A continuación procedió a inspeccionar las librerías que cubrían las paredes, hasta que encontró un libro en particular. Al tirar de él accionó un mecanismo que hizo que se abriera una puerta, disimulada por la librería. La puerta, al abrirse, reveló un estrecho hueco, como un pozo, que descendía hacia el subsuelo del Palacio del congreso. Unas agarraderas metálicas clavadas a la pared del pozo, haciendo las veces de escalones, permitían descender por él. Así lo hizo el hombre vestido de negro, pero se detuvo a medio camino y colocó unas cargas de plástico explosivo en las paredes. Una vez realizada esta operación, reemprendió su descenso.

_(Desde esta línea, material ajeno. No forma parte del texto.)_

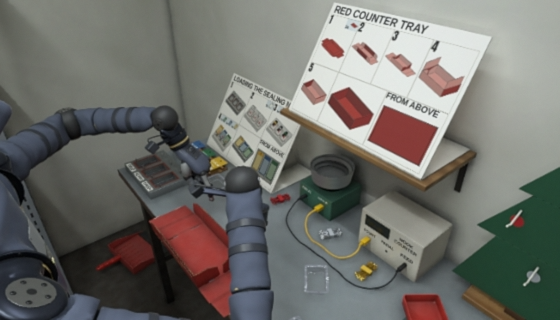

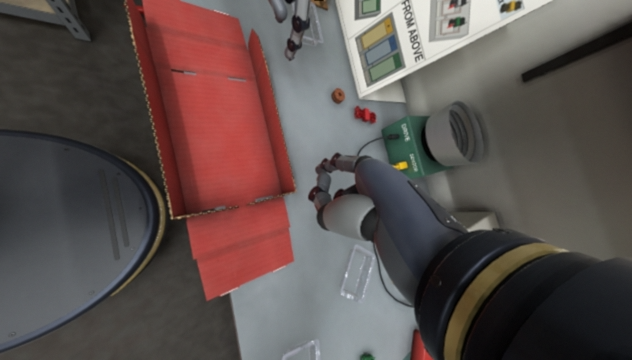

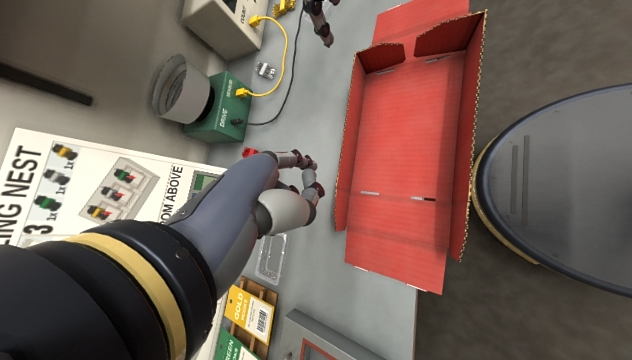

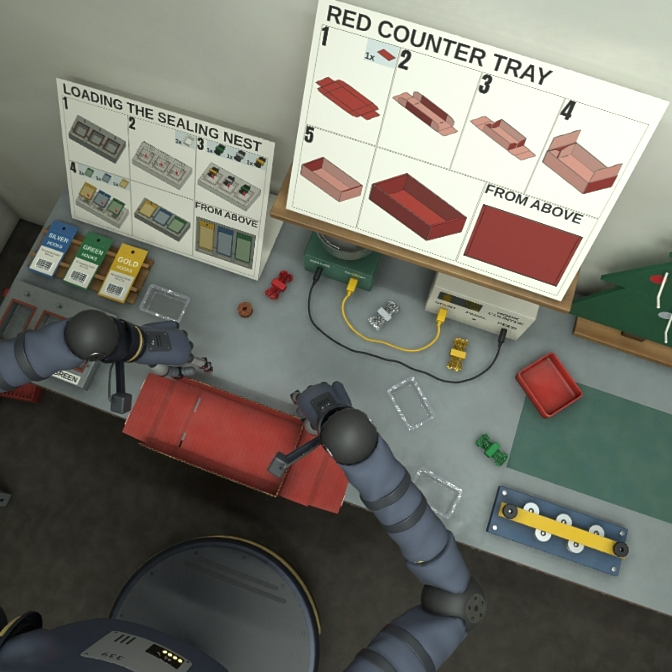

Al final del pozo se encontró con una puerta metálica. Sacó sus dos pistolas y, empuñándolas, abrió de una patada la puerta e irrumpió en la estancia cuyo acceso guardaba.
Se trataba de una sala subterránea, sin ventanas, aunque con unos estrechos respiraderos en el techo. Una de las paredes la cubría un tapiz chino que representaba el dragón verde de jade, símbolo de la orden secreta del mismo nombre. En el centro de la estancia había una mesa redonda, alrededor de la cual se sentaban los cuatro miembros de la Liga de los Calvos Siniestros que formaban parte del gabinete del gobierno; para la ocasión vestían, sobre sus trajes grises con corbata, las túnicas negras ceremoniales. En un lugar destacado se sentaba el doctor Mercado, que se había deshecho de los postizos que le permitían hacerse pasar por el presidente del gobierno.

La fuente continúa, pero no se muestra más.